But unless you have a homogenous workforce, in the same country with the same native language, you probably need to localize. And as the business grows into new geographies, there’s simply no avoiding it.
The good news: it doesn’t have to be a chore. In fact, there are now simple and straightforward ways to localize lessons—and whole learning paths—without undue effort.
We’ll show you exactly how to do it shortly. But first, a quick definition.
eLearning localization adapts your company’s learning and development courses, materials, and reporting to fit your team’s diverse languages and cultures. Done well, it provides the same quality of training courses and information to all staff, no matter what country or language they operate in.
Localization goes beyond simply translating the words in a specific course. Where appropriate, it also adjusts the images, videos, tone of voice, currencies, and other crucial elements that help training make sense for each learner.
This distinction deserves explanation. Most people think only of translating corporate learning material. But localization is generally more robust and provides a more complete learning experience.
In this guide, we’ll use both terms and will specify where the distinction is important. But where L&Ds can strive for true localization over translation, the outcomes will likely be better.
There are countless benefits to localizing courses. Most notably, everyone can learn and understand important concepts in their native language.
But here are a few good benefits you may not have considered.
While you want employees to take initiative and apply lessons to their everyday work, too much interpretation can be an issue. Especially for technical or legal subjects, you want every learner to understand and take away precise lessons and rules of thumb.
When learning isn’t localized, employees are asked to bridge the gap between their native language and that of the lessons. While they might easily understand 85% of the material (for instance), they may make false equivalencies between terms.
Pinpoint localization takes the guesswork away for team members, and ensures everyone takes the same conclusions from training sessions.
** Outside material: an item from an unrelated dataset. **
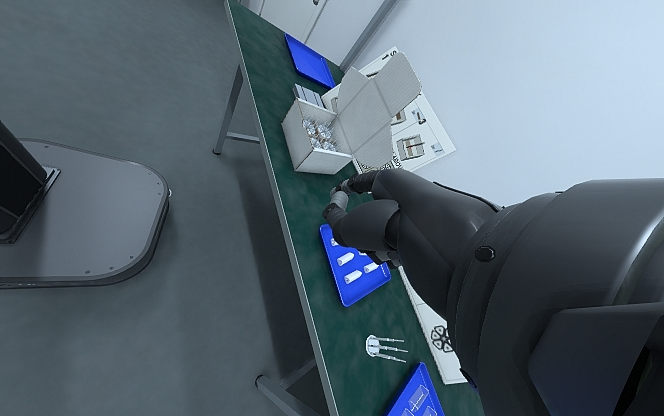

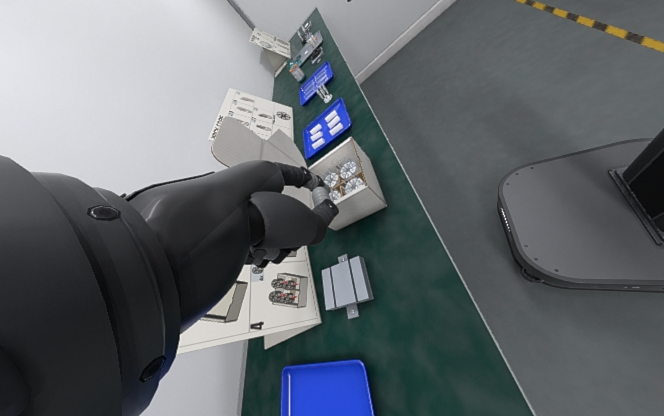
Learning is always influenced by context. A good L&D program will deliver courses in the right formats and at the appropriate times to best reach learners. But the material itself also needs to meet its audience’s specific context.
You wouldn’t ask your millennial or Gen Z workers to prepare a fax in an L&D exercise—you may not even ask them to leave a voicemail. These once-ubiquitous corporate tools barely exist today. Similarly, learners from other cultures and backgrounds may not fully understand what seem like simple examples to many.
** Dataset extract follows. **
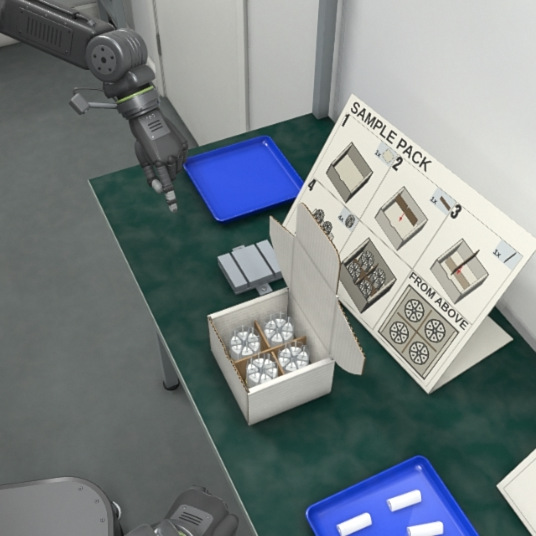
Localization lets your authors adapt examples and tasks to match local audiences. Simple examples include:
As we’ll see, localizing learning content can easily be done in house with your existing subject-matter experts. It doesn’t have to take huge amounts of time, and you don’t need an external translation service or L&D consultants in each language.
The common alternative is purchasing whole content libraries or training courses in each language. And those costs can quickly add up.
55% of HR professionals say that training is the most important investment they can make in employee experience. And 26% believe that a lack of learning opportunities is the number one cause of employee turnover.
Learning programs keep employees happy and high performing for longer. But only if they’re easily accessible and engaging to everyone.
Localizing courses is a necessary step to ensure that they nurture and develop your whole team—not just the employees at head office.
Suppose you require anti-money laundering training for your whole workforce. The broad messages and best practices will be the same across the board, but the specific regulations and response steps may differ from country to country. So too will the precise language you use to refer to “politically-exposed people” or the “Money Laundering Reporting Officer” in your company.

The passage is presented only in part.